The curriculum focuses on a basic, age-appropriate understanding of how the brain works. Then elementary students learn about the effects of lifestyle choices on brain development and mental health. Activities range from building pipe cleaner neurons to studying food labels for added sugar to learn about impact of nutrition on brain development.
 
Nicole Speer, the project coordinator, and Janie Routh, a graduate student assistant from the School of Education, lead undergraduate training and fine tuning of the school curriculum based on feedback from teachers and undergraduate teaching assistants. Now in its second year, the program organizers continue to hone in on what resonates in the classroom.
 
“The undergraduates came up with some brilliant modifications to our activities from last year, ” Speer said. “One student designed a modified ski helmet to act as a ‘brain recording’ helmet that allows kids ‘see’ what their brains are doing on a computer screen. I am so proud of all the work they do.”
 
The curriculum also incorporates bilingual, take-home materials for students and teachers, extending the lessons beyond the classroom and to their families.

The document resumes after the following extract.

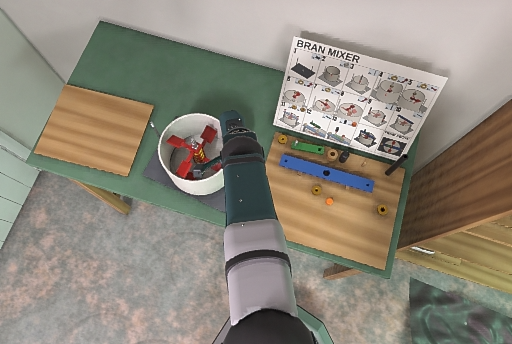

With support from a CU-Boulder Outreach Award, the program aims to reach a total of 600 kids and at least 25 local classrooms, approximately two-thirds of which are classrooms in Title 1 schools serving lower-income students.
 
In turn, the program provides an opportunity for the CU-Boulder researchers to assess their research and its impact on the public.
 
“Thinking about how to present information in a new manner to a new audience always makes me re-evaluate what I think is important about work in my field,” Banich said.  “In addition, it is satisfying because such projects force me to look at research about the brain from a new vantage point because I am trying to see how someone else would understand it — it helps me discover something new in what I already knew.”